Influence mechanism of supports on the reactivity of Ni-based oxygen carriers for chemical looping reforming: A DFT study

First-principle calculations based on the density functional theory (DFT) were employed to clarify the influence mechanism of supports on the reactivity of Ni-based oxygen carriers for chemical looping reforming. We firstly built the models of two supported Ni-based oxygen carriers (NiO/ZrO2 and NiO/MgAl2O4 composites). It was found that NiO cluster is easy to attach to surface of two supports and the forming composites NiO/ZrO2 and NiO/MgAl2O4 are stable. Then surface reaction between CH4 and two supported NiO including the steps of CH4 sequential dehydrogenation (S1), H2 formation (S2) and CO formation (S3) was investigated. Compared with that for unsupported NiO, both supports addition significantly decreases the energy barrier of S1 process. For both supported NiO, the energy barriers increased in the order of S1 < S2 < S3, suggesting that the S3 process is the rate-limiting step in the surface reaction. The energy barrier (2.77 eV) of S3 process for NiO/ZrO2 is lower than that (3.07 eV) for NiO/MgAl2O4, implying that ZrO2 support is more conducive to the surface reaction. Moreover, our calculation results also found that the Ni4O4/ZrO2 OC has a lower the oxygen vacancy formation energy (Evac), which showed that the ZrO2 support makes Ni-O bond weaker than MgAl2O4 support.
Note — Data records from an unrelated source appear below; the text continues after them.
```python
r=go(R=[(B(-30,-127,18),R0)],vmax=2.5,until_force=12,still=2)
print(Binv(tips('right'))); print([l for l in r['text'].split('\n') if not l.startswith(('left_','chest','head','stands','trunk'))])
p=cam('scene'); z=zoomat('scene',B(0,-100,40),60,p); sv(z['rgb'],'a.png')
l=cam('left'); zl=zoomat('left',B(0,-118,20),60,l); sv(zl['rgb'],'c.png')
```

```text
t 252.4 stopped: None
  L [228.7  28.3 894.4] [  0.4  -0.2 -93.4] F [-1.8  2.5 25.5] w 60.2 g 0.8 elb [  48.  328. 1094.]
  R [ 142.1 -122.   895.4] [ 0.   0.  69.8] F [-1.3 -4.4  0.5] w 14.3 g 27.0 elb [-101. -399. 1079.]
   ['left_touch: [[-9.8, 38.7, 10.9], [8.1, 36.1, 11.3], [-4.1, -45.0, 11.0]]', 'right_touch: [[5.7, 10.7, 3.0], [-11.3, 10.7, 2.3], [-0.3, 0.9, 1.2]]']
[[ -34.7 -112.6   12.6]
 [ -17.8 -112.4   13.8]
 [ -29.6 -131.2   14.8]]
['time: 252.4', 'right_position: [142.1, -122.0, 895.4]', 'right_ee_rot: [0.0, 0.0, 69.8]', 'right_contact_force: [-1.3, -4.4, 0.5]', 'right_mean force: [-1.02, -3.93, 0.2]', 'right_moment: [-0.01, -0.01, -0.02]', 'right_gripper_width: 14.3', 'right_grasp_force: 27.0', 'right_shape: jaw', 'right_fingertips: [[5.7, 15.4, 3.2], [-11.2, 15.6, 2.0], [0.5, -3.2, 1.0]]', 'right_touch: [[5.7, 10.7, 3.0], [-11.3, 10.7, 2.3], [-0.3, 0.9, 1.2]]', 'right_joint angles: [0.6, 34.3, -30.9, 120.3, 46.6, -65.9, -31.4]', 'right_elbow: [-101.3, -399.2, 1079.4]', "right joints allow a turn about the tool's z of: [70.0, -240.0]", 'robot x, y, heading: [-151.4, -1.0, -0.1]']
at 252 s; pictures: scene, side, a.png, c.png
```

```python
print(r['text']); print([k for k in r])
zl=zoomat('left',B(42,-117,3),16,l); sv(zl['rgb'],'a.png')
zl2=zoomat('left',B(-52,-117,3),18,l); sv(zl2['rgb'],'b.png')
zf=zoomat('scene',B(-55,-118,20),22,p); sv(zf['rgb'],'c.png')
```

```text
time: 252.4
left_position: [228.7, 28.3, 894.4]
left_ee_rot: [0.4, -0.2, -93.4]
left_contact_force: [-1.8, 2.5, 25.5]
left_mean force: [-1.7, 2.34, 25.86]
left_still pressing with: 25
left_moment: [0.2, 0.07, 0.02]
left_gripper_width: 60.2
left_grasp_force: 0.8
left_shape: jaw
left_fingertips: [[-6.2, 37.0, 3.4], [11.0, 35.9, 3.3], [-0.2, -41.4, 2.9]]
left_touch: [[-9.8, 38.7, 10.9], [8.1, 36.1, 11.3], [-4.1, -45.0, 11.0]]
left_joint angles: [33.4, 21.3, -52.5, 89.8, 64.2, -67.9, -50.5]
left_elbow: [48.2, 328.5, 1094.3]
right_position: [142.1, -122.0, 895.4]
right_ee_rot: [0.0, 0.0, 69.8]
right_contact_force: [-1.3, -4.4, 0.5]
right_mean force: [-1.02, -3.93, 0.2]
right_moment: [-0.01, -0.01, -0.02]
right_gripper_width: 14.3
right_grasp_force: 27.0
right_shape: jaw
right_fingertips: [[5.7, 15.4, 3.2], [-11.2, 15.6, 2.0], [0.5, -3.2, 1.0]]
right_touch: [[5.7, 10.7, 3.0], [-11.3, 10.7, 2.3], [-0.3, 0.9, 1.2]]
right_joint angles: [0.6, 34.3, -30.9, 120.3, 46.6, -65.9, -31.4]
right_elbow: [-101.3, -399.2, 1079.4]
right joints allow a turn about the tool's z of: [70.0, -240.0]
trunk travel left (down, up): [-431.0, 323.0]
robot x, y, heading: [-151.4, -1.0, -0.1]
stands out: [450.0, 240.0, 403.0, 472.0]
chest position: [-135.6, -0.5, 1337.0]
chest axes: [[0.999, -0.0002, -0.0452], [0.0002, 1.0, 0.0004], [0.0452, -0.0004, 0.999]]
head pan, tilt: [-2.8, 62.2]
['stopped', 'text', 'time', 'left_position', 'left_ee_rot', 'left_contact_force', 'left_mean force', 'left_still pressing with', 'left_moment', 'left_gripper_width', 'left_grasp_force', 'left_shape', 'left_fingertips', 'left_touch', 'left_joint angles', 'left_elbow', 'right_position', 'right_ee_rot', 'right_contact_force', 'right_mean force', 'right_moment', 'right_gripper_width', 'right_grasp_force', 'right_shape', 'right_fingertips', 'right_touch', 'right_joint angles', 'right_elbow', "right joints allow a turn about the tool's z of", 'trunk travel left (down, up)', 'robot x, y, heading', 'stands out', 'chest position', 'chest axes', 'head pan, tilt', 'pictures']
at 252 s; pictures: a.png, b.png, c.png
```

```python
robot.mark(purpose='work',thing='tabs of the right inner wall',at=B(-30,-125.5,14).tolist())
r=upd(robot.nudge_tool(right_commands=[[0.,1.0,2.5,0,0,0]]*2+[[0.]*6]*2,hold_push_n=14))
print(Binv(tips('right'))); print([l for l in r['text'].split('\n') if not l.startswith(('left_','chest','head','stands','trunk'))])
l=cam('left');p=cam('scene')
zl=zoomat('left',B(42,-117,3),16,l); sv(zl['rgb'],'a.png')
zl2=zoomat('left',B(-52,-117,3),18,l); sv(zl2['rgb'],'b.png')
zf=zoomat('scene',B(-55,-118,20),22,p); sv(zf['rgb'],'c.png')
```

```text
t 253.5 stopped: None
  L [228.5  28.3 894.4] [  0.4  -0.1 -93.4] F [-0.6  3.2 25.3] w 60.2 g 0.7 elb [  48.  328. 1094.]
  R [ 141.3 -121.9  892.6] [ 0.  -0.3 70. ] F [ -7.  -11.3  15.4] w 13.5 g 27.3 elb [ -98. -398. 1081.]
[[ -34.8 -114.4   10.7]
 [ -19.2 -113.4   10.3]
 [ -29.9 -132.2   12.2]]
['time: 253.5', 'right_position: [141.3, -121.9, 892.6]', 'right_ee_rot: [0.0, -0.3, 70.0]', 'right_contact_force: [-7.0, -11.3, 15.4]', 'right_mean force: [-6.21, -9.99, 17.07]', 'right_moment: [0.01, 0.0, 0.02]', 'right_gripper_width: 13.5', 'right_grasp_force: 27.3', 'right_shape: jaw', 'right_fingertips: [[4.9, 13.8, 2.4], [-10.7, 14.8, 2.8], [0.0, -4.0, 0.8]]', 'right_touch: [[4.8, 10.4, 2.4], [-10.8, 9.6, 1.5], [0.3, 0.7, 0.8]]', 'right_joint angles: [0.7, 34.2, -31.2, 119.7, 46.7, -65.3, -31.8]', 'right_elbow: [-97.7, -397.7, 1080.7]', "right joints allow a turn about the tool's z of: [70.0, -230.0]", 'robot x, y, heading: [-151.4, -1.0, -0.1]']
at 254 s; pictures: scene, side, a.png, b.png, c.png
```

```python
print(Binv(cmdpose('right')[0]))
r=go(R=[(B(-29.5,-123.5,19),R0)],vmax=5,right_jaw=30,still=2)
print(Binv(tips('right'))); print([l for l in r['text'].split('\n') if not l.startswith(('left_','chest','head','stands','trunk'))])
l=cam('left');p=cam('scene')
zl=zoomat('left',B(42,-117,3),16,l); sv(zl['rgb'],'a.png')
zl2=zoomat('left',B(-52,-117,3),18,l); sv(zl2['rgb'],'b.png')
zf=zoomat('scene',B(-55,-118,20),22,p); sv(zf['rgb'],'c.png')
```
The C reacts more readily with the oxygen of NiO supported on ZrO2. The lower energy barrier of S3 process for ZrO2 support could be attributed to its higher activity of surface oxygen in the NiO. Therefore, it was concluded that NiO/ZrO2 oxygen carrier demonstrates relatively better reactivity. Our DFT calculations could provide a detailed understanding of the effect of supports on the reactivity of Ni-based oxygen carrier.